John McCrae, born in 1872, came of Scots stock on both sides. His early years were spent on his father's farm in Guelph, Ontario. He gained a scholarship at the University of Ontario in 1888, joined the Faculty of Arts, took the honors course in natural sciences, graduating from the department of biology in 1894. Then, turning to medicine, he graduated again in 1898 with a gold medal and a scholarship in physiology and Pathology. He was successively attached to the resident staff at a Children's Hospital at Mount Airy, Maryland, the Toronto General Hospital, and at Johns Hopkins University. Then he came to McGill University at Montreal as Fellow in Pathology, pathologist to the Montreal General Hospital, and later on as lecturer in medicine in the University. He became a F.R.C.P. (London) by examination, and won other distinctions. But though medicine was the main concern of his life, and though he studied and practised it for twenty years with great assiduity and success, he 'never developed, or degenerated, into the type of the pure scientist. For the laboratory he had neither the mind nor the hands.' He studied 'not medicine alone, but all the subjects ancillary to the science, and came to the task with a mind braced by a sound and generous education.' He never refused any work that was given him to do. Writing on the close of the Second Battle of Ypres, all he says of his own

share is: 'I have done what fell to hand.' He was of no party; but the friend of all men and the confidant of many; and he never neglected the opportunity of consorting with those who write and paint. The lore and art of angling, acquired in an early visit to Scotland, never left him. Furthermore, either in esse or in posse, he had 'always been going to the wars.' By his father - who when over seventy years of age raised and trained a field battery in Guelph and brought it overseas, and who had for many years commanded a field battery in the Canadian Militia- he had been early nourished in the history of the Highland regiments. At fourteen he joined the Guelph Highland Cadets and rose to the rank of First Lieutenant. Subsequently, he transferred to the artillery, and served with distinction as a combatant officer in the South African War, rising to the rank of Major. In Flanders, though he was attached as Medical Officer to the 1st Brigade of Artillery, he could not forget that he was no longer a gunner, and 'in those tumultuous days he was often to be found in the observation post rather than in his dressing station.' He went to the war without illusions, and after his service at the front his old gayety never returned.
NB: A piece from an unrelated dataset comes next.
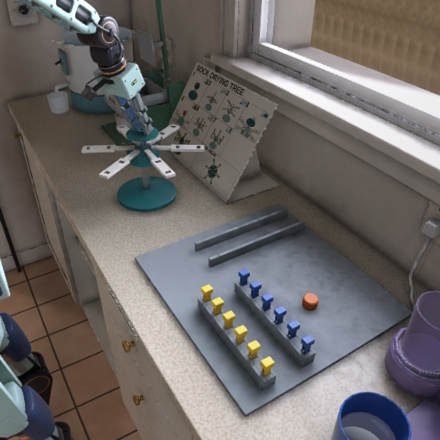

He had been profoundly moved, and 'bore in his body until the end the signs of his experience.' Yet in August, 1915, he wrote from his hospital post: 'I expect to wish often that I had stuck to the artillery.' He was at all times mindful of the noble message from his mother to which he refers in a letter after the worst of the ordeal was over:

On the eve of the battle of Ypres I was indebted to you for a letter which said, 'take good care of my son Jack; but I would not have you unmindful that, sometimes, when we save we lose.' I have that last happy phrase to thank. Often when I had to go out over the areas that were being shelled, it came into my mind.